Я не понял, кто. Мне это, впрочем, было все равно, хотя, кажется, на миг я подумал, что вот, завтра или через день, будут похороны и, конечно, по нашей улице, с обычным оркестром и завыванием собак. Вслед за тем толстая тетка с бидоном, украшенным синей листвой на боках, сказала жалостно:

— Отмучилась.

— А что ей мучиться? — возразила другая. — Это те, что работают, те мучаются. А она, прости господи, и тяпку в руки, поди, не брала.

Первая вздохнула:

— Ну… божевильна…

— Знаем мы их, божевильных. Пила, как стелька, вот и всё. Мой покойник к ней таскался щодэнь…

Уже была их очередь. Весь вспотев и глядя в пол, молясь про себя, чтобы уши у меня не горели, я не смел шелохнуться, и лишь когда грозный казак навис наконец надо мной, я распахнул кошелку и прошептал свое «хлiба та масла» так, словно тыждэнь (неделю) не ел: он так мне и сказал, но я не поднял глаз. Сзади новые покупцы тоже шептались о смерти старухи.

Я думаю, мой велосипед вилял, когда я катил на нем вспять по тропкам, и надо радоваться, что ни одна сосна не заступила мне путь: в сказках это бывает. Дед встретил меня хмуро.

— Знаешь, — сказал он, — баба Глашка померла.

Я кивнул. Мы вошли в дом.

— Все это, конечно, дурныця, — сказал дед (это тоже было его любимое слово, как и «гра»). — Но говорят… — тут он хмыкнул, а может быть, кашлянул. — Говорят, она была ведьма.

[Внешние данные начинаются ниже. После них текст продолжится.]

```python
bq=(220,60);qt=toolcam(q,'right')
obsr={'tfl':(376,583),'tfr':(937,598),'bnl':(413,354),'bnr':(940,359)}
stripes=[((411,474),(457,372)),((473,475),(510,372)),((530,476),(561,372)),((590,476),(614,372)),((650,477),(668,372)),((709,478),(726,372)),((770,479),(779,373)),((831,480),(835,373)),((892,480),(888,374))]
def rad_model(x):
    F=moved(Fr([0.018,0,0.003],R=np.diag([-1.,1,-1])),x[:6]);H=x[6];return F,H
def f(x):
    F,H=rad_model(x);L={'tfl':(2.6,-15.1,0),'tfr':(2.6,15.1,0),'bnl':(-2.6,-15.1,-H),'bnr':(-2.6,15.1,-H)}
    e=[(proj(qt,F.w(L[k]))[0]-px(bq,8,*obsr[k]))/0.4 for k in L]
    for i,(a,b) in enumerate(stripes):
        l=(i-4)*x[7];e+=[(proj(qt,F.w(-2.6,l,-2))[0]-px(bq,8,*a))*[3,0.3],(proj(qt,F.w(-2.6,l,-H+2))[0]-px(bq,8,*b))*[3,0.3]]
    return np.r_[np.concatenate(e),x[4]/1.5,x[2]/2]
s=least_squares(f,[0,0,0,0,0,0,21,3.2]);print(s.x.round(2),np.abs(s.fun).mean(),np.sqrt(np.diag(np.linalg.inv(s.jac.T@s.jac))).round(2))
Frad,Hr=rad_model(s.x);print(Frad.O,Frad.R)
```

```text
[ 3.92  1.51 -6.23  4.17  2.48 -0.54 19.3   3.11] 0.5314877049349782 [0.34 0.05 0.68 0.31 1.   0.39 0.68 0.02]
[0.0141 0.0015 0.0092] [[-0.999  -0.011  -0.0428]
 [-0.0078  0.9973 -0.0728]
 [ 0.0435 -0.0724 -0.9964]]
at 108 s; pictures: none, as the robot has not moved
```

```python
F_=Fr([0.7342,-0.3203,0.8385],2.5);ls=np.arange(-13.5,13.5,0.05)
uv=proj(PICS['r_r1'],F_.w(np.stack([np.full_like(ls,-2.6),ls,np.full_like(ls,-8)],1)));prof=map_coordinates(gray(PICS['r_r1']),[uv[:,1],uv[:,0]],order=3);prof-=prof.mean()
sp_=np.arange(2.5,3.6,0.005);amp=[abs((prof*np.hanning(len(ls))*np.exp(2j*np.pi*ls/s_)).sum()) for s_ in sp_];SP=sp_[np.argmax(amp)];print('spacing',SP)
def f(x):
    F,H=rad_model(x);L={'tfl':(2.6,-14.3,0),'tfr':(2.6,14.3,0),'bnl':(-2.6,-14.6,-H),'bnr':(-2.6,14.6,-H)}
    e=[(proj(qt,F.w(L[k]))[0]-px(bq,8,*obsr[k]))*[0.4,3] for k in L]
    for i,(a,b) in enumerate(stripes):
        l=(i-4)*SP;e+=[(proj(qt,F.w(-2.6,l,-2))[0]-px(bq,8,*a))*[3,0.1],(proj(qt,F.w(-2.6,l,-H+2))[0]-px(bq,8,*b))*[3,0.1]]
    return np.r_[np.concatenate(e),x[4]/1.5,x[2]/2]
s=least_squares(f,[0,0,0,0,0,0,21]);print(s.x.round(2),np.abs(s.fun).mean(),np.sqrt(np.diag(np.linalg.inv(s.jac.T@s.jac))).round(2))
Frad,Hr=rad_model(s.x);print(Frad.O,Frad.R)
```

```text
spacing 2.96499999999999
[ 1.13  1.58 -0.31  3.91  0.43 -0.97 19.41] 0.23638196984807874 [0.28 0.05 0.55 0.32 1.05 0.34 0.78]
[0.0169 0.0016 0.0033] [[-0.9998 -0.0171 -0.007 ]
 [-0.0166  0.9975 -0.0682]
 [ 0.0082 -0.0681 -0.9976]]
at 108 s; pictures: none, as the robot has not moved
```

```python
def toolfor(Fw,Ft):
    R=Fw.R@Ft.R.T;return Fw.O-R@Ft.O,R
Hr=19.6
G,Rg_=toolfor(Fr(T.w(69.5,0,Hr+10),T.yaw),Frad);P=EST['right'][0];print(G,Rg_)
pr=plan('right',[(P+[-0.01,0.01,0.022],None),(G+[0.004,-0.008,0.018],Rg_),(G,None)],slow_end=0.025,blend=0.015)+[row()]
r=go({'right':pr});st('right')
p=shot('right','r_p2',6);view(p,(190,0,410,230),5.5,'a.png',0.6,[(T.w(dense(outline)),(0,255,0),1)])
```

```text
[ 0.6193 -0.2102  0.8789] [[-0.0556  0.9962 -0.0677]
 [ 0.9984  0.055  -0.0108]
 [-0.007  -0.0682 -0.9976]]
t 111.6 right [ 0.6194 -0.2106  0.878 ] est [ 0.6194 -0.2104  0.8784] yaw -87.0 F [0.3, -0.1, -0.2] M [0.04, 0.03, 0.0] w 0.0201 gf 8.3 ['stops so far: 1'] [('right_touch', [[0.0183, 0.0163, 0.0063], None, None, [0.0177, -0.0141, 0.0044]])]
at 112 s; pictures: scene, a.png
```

Я смолчал опять. Он строго на меня взглянул, пожевал губами, но больше не сказал ничего. До сих пор не знаю: может быть, он хотел меня остеречь? Что-то было такое особенное в его взгляде.

XII

Еще не было полуночи, хотя смерклось совсем, когда я бежал по аллее «Плакучих Ив» к усадьбе. Конечно, Тоня не ждала меня. Берег был пуст и размыт, и даже следов костра я не нашел на песке — как и ничьих следов. Но среди деревьев, между их ветвей, свисавших и впрямь почти до земли, я тотчас увидел еще с реки, что окна усадьбы ярко горят, как никогда прежде. Я бросил весла в лодку, едва зацепив цепь за куст, и уже был на дорожке, слабо соображая, что именно делаю и зачем. Детская писательница на миг пришла мне на ум, как-то ободрив меня, хотя я догадался сразу, что вряд ли найду ее здесь. Я вовсе не был уверен, что она вообще существует.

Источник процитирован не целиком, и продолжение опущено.